Dead Preaching

Last month I seen a cartoon circling social media making fun of California’s ban on plastic straws. The cartoon depicted a scene from an urban area all too common these days. It showed people who were homeless living in tents and dumpsters. Coming from the left is a well dressed politician proclaiming his gospel. He said, “Good news! Plastic straws are banned!” The goal of the cartoon was to point out that of all the possible issues society could fix banning plastic straws should come after we help people who live on the streets. Banning plastic straws is a good idea. But, it doesn’t help the person living in the dumpster.

But, I wasn’t thinking plastic straws when I saw this cartoon. I was thinking about the gospel that church folk preach. The politician in the cartoon could just as well had been a well dressed preacher saying, “Good news! Jesus has saved you for heaven, if you only believe.” The point being while we preach, “heaven” people are living in hell on earth.
Now, I am not saying heaven is not part of the gospel. It very much is. And we can give comfort to dying believers, and their loved ones, that heaven waits for them. Heaven is a hope we can give to those in need. But, it is not the only thing we need give them.

James says, “If a brother or sister is poorly clothed and lacking in daily food, and one of you says to them, ‘Go in peace, be warmed and filled,’ without giving them the things needed for the body, what good is that?” (Jame 2:15-16). If we only preach and say, “Believe and heaven awaits!” while we see people in need what good is that? Preaching God’s love and mercy without showing God’s love and mercy is dead preaching.

I’ve written about this before. Some preachers today believe the mission of the Church is strictly preaching for salvation of souls. But this leaves a huge hole in their faith, and in their preaching.

The true Gospel of Jesus Christ is powerful enough to save the whole person, not just get them into heaven. Paul says, “For I am not ashamed of the gospel, for it is the power of God for salvation to everyone who believes…” (Romans 1:16). The Greek word for salvation here can be rendered, “rescue, salvation, health, wholeness and restoration to the original state and condition.” It is for the whole person, healed of the sickness of sin, rescued from the slavery of evil, made whole into a new creation!

If we have hope in the next life only we are a people most to be pitied.

Pastor, You Need Friends

Photo by Eber Devine on Unsplash

One of the most valuable and precious relationships I have involves other Christian leaders and ministers in my local community. I’ve made it a priority to cultivate these relationships in order to promote unity and see the kingdom advance further.

Though these relationships promote unity they have been a great blessing to me both mentally and spiritually.

Brian Boyles writing for Facts and Trends says, “I [have] friendships with other church leaders in the community. These… were vital to my personal and spiritual growth…” When things go wrong in pastors’ lives, they need someone to turn to, someone that will pray over them, someone to speak words of encouragement.
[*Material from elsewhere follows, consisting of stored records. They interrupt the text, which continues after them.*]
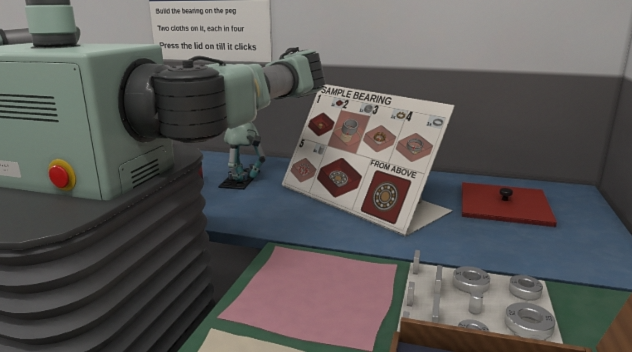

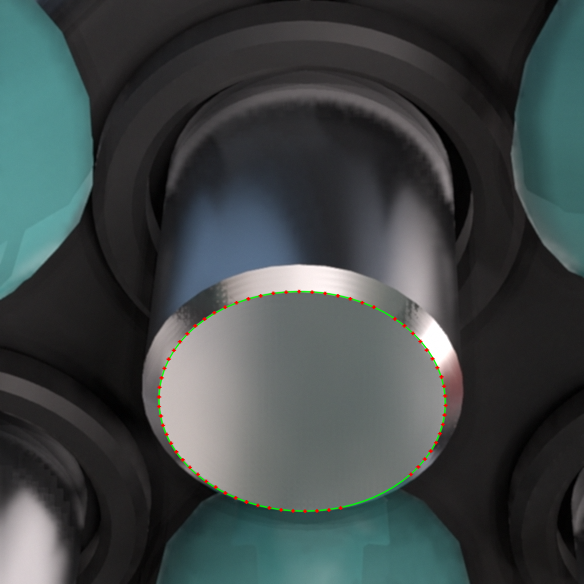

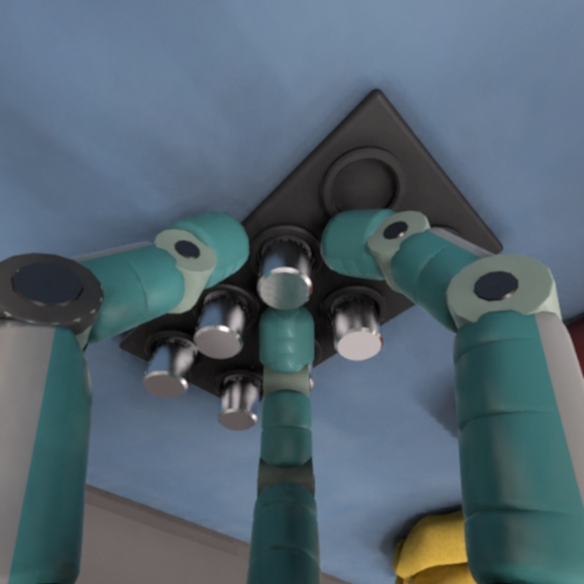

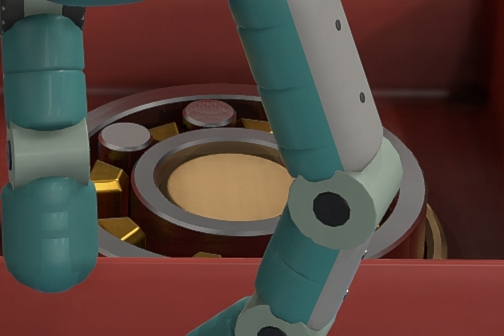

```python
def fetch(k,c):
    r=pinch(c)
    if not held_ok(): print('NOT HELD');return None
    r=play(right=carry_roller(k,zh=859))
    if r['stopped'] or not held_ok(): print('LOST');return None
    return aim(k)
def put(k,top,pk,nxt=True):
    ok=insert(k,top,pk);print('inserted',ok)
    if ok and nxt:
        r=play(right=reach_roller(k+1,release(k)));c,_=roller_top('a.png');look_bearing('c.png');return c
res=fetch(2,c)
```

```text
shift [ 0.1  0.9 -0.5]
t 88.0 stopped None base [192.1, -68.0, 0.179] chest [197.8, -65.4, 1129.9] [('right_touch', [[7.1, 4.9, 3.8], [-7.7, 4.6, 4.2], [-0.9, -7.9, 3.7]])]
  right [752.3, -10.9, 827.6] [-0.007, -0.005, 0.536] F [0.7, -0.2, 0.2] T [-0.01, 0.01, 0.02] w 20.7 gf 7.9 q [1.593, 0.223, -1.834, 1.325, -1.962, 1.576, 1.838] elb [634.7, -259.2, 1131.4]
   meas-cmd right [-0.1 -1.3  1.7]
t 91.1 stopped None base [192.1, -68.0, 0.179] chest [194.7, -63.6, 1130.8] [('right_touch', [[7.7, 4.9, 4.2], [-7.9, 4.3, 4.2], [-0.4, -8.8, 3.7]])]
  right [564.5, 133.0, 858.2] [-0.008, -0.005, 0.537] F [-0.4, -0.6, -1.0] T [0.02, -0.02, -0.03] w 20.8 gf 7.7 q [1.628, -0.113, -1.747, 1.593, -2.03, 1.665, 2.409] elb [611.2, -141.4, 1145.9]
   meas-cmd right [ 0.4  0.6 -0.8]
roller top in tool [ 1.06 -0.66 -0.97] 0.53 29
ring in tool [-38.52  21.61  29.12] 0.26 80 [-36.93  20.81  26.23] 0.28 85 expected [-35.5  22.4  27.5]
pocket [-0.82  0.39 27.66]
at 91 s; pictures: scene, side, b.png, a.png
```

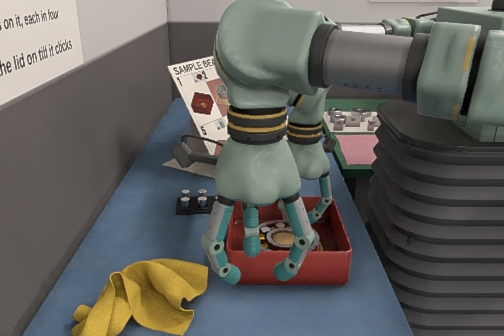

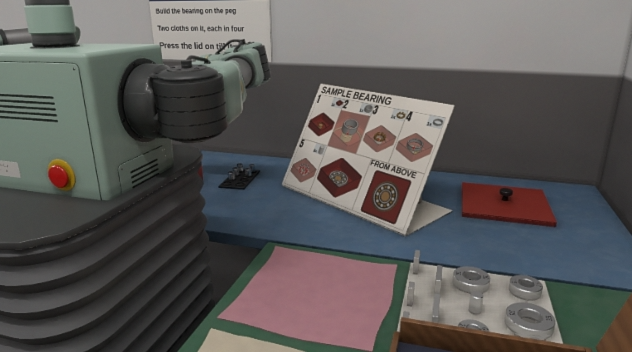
Many see the pastor as someone who has it all together, as someone who cannot have any faults or problems. If the pastor did it would prove God is not with him. In spite of this being utterly false many pastors and leaders face congregants that think and act this way. Most pastors feel alone with no one to talk to. 70% of pastors do not have someone they consider a close friend. They have no one in which they can talk to, vent to about ministry, or work through problems about congregants, families, and even their own marriage.

70% say they constantly fight depression. Boyles says, “You need another person in your shoes to walk with you through times like this and other difficult things you’ll encounter in ministry—things you can’t bring before friends you have within your own congregation.”
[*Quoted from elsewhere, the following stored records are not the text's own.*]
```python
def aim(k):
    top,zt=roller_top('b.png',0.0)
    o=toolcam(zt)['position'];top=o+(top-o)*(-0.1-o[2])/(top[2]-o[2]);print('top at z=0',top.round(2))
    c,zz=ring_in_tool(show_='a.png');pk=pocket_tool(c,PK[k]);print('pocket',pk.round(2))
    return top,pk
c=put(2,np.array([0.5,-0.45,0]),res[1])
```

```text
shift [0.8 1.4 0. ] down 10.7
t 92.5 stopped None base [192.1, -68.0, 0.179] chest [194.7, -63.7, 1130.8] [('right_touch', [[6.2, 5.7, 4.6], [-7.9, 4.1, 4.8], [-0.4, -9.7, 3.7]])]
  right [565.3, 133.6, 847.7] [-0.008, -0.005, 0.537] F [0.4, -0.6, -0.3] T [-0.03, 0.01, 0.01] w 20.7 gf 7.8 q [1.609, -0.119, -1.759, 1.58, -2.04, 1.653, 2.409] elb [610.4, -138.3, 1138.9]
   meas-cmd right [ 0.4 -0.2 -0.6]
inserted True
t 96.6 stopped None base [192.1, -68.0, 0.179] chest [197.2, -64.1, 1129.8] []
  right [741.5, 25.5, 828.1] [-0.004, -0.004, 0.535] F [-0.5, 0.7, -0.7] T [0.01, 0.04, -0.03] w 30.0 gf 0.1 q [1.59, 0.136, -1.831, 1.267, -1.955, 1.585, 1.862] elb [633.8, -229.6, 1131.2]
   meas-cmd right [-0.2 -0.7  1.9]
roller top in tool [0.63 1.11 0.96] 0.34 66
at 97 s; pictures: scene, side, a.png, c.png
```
Though I don’t have a formal congregation, as I am managing a homeless shelter, I do still look for and value the friendship and support of local pastors and ministry leaders.

Thinking through this I am drawn to Jesus. He himself had his select disciples whom he called friends (John 15:15). When he was tired from ministry he sought refuge with his friends saying, “Come with me by yourselves to a quiet place so we can rest” (Mark 6:31). When Jesus was facing his greatest trial he took his closest friends and asked them to pray with him (Luke 22:40, 46), to sit up with him in the night and keep watch over him (Mark 14:36). Jesus fellowshipped with his friends when he was tired. He leaned on them at his hour of suffering. He even needed his friend, whom he loved, when he was upon the cross (John19:25-27).

If Jesus ,our great shepherd, had need of friends who would fellowship with him, pray for him, and look after his personal wellbeing, how much more do we, his under-shepherds, need friends who will do the same?